It’s not the only time the legendary Stones drummer, who passed away yesterday at the age of 80 after an undisclosed illness, can be seen reacting to his singer. In the 1973 promo video for “Angie,” he tries to stifle a laugh and avoid ruining the mood during the emotional ballad, allowing the tiniest smile to creep across his face and then inhaling deeply as if to gather himself and reabsorb it. In the “Worried About You” video, he looks rather amused as he half-heartedly twirls his drumsticks, perhaps grinning at the idea that he’d allow himself such a rock-star affectation, later taking another deep breath and rolling his eyes at Jagger’s exaggerated falsetto. It’s typical of Watts, the cool, calm and collected glue that held the group together by acting as a grounding force and injecting a little self-awareness into a band full of outsize egos ready to go off the rails at any moment.

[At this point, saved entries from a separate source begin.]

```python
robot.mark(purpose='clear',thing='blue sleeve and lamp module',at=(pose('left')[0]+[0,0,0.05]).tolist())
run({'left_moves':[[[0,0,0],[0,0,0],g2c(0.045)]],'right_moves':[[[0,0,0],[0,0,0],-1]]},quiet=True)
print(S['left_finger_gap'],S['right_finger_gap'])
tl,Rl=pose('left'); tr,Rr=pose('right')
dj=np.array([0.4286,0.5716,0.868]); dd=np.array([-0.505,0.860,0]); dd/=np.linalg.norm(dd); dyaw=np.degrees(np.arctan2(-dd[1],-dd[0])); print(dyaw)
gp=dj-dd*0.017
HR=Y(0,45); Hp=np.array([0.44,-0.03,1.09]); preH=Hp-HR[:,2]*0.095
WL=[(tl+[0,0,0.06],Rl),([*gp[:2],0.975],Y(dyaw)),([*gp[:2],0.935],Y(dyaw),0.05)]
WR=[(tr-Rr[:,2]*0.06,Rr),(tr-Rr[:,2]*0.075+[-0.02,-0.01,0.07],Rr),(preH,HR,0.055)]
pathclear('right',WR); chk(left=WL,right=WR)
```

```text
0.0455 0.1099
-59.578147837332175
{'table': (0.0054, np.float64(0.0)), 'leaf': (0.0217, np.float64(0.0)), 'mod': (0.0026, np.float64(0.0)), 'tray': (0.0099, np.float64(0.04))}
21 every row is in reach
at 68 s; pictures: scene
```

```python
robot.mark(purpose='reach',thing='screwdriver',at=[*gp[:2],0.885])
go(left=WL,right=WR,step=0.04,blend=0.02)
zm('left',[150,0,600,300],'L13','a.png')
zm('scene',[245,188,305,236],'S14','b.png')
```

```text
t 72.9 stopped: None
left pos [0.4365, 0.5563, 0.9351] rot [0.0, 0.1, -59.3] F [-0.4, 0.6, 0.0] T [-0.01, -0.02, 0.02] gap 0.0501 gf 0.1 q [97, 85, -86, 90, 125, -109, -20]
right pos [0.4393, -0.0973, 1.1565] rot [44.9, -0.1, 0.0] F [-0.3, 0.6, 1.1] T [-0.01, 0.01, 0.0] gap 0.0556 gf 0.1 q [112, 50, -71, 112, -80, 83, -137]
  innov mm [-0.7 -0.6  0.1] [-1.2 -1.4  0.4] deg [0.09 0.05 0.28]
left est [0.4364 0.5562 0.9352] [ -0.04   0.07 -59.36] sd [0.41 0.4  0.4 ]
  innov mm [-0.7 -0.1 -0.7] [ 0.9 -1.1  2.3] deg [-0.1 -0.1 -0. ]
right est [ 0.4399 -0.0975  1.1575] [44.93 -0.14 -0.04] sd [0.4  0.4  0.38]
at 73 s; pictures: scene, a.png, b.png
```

Those little laughs and looks at the camera give us permission to laugh with the Stones instead of at them, and they’re proof that while the Glimmer Twins got most of the notoriety, Charlie Watts was quietly the coolest member. He married his wife Shirley just a year after he joined the group in 1963, and by all accounts remained faithful to her throughout decades of tours. While his bandmates were out partying with groupies and getting into god-knows-what, Watts was busy sketching every hotel bed he ever slept in. He was wholly disinterested in the rock-star lifestyle — “Playing the drums was all I was ever interested in, the rest of it made me cringe,” he once said — and he approached his role in the group with a sort of detached amusement and laidback confidence that earned him respect and inspired his bandmates to constantly seek out his approval. Being Keith Richards is cool, but being the guy who intimidates Keith Richards? That’s fucking cooler.

Watts’s jazz background and fondness for bespoke suits lent him a certain elegance, but it’s important to note that while he’s widely recognized as one of the greatest rock drummers of all time (“If Charlie don’t get into it, then I haven’t written something that the Stones can get a groove going on,” Richards once said), he would often deflect praise. Instead, he used his platform to shine a light on other drummers, like Stax session drummer Al Jackson, and he always went out of his way to insist that what he did with the Stones wasn’t especially difficult.

His drumming with the Stones is deceptively simple-sounding, and he rarely took solos. “I was always brought up under the theory the drummer was an accompanist,” he once said, later adding that “I don’t like drum solos. I never take them. I admire some people who do them, but generally, I don’t like them. It’s not something I sit and listen to. I prefer drummers in the band playing with the band.”

He was happiest out of the spotlight, always a little disdainful of the media circus and rock-star posturing that surrounded him, but his playing is the heart of the Stones’ catalogue, and while he always maintained a healthy level of humility, he never let himself be walked over or mistreated. Perhaps the most famous anecdote about him is the one recounted in Richards’s autobiography Life in which Watts punched Jagger in the face for referring to him as “my drummer.”

As the story goes, a drunken Jagger repeatedly called Watts’s hotel room at around 5 a.m. after a show in Amsterdam in 1984, asking “Where’s my drummer?” over the phone. Watts hung up, got out of bed, shaved, put on a suit and freshly shined shoes, knocked on Jagger’s door, grabbed him by the lapels and clocked him, saying, “Never call me your drummer again. You’re my fucking singer.” (As Richards describes it, he hit Jagger so hard that he “fell back onto a silver platter of smoked salmon on the table.”)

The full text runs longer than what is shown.